Publié le par Rosalie210

Julian Schnabel (2007)

Le Scaphandre et le Papillon

"Le Comte de Monte-Cristo" écrit en 1845 par Alexandre Dumas fait partie de mes livres préférés depuis l'adolescence. Moins pour son histoire de vengeance que pour la relation qui unit Valentine de Villefort à son grand-père, M. Noirtier, presque entièrement paralysé à la suite d'une attaque sans que son intelligence n'en soit affectée. Elle parvient à établir la communication avec lui grâce à ses clignements de paupière. A l'aide d'un dictionnaire qu'elle récite dans l'ordre alphabétique jusqu'à ce qu'il l'arrête, lettre par lettre, elle peut traduire sa pensée en formant des mots puis des phrases. Un dispositif qui demande beaucoup de temps, d'intuition et de patience mais qui permet à Noirtier de surmonter son impuissance corporelle pour intervenir de façon décisive dans l'intrigue. 

Il n'est guère surprenant que "Le Comte de Monte-Cristo'" soit un livre-totem pour Jean-Dominique Bauby (Mathieu Amalric) et Noirtier, son double fictionnel. Ex-rédacteur en chef du magazine "Elle", Bauby fut atteint à la suite d'un accident cardiovasculaire en 1995 du "syndrome de l'enfermement" décrit par Dumas au XIX° siècle, une pathologie neurologique rare diagnostiquée en 1947 qui laissent intactes les facultés intellectuelles et la conscience tout en paralysant entièrement le corps à l'exception des paupières et des yeux. Bauby se décrit ainsi comme un esprit libre (le papillon) dans un corps sarcophage (le scaphandre). Grâce à l'aide décisive de femmes dévouées (une orthophoniste jouée par Marie-Josée Croze et une assistante scripturale jouée par Anne Consigny), il parvient  à rédiger un livre autobiographique (dont le film est l'adaptation) en utilisant les mêmes outils communicationnels artisanaux que Noirtier (depuis l'informatique a permis aux victimes du locked-in syndrome d'écrire leurs textes de façon autonome en enregistrant leurs mouvements d'iris). 

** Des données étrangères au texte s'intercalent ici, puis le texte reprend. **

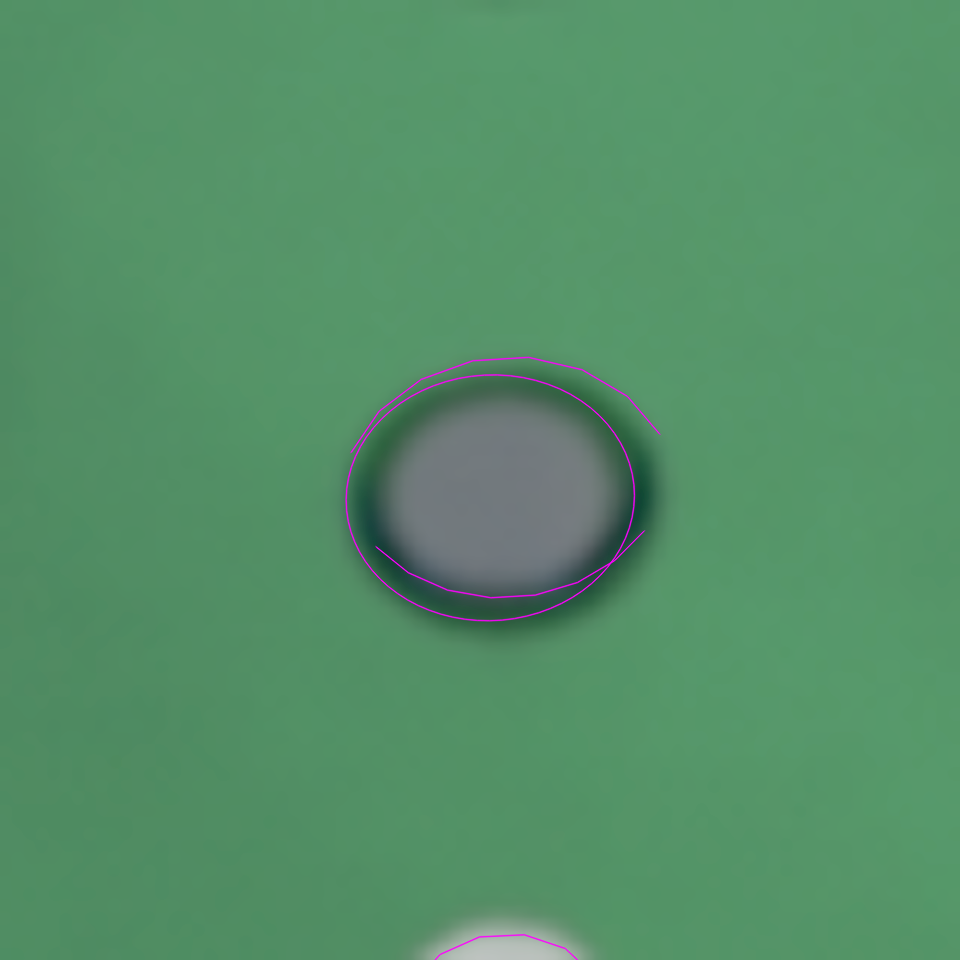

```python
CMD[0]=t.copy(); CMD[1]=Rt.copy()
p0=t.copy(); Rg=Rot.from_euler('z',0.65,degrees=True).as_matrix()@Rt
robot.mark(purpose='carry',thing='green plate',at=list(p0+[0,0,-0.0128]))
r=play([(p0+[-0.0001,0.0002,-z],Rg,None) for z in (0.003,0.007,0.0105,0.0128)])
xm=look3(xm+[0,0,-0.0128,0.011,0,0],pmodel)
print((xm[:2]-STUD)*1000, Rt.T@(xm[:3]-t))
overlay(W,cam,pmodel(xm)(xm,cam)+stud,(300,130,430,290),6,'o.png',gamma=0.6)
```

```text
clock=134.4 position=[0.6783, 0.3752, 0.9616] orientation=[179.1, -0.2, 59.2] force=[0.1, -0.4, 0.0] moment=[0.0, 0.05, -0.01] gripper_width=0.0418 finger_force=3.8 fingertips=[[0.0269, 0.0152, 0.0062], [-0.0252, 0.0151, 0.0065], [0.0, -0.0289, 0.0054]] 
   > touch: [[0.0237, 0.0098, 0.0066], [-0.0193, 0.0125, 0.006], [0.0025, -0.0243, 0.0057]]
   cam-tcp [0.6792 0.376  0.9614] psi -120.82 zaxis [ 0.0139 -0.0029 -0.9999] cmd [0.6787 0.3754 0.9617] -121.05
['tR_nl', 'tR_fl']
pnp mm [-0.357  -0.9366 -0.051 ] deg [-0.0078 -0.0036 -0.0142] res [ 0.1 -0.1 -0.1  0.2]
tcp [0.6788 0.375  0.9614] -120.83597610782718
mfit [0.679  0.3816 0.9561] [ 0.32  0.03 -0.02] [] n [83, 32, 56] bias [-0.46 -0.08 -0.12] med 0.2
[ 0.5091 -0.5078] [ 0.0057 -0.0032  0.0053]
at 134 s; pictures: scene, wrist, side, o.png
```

Pour permettre au spectateur de s'immerger pleinement dans la perception du monde de Bauby après son accident, le réalisateur choisit de tourner en caméra subjective et de suivre fidèlement le livre, c'est à dire le fil de la pensée non linéaire de son auteur dont les seules libertés résident dans l'imagination et la mémoire. Si les personnages du film ne peuvent pas entendre la voix intérieure de Jean-Dominique, le spectateur lui, le peut et se régale en suivant les méandres d'une pensée en mouvement riche et alerte qui ne s'apitoie jamais sur son sort, nous fait sourire bien souvent avec des remarques pleine d'à-propos tant sur lui-même que sur les autres et s'évade régulièrement dans des souvenirs ou des rêveries qui témoignent de son appétit de vivre (comme une scène orgiaque de dégustation de fruits de mer entrecoupée de baisers avec son assistante, plaisirs sensoriels qui lui sont désormais inaccessibles).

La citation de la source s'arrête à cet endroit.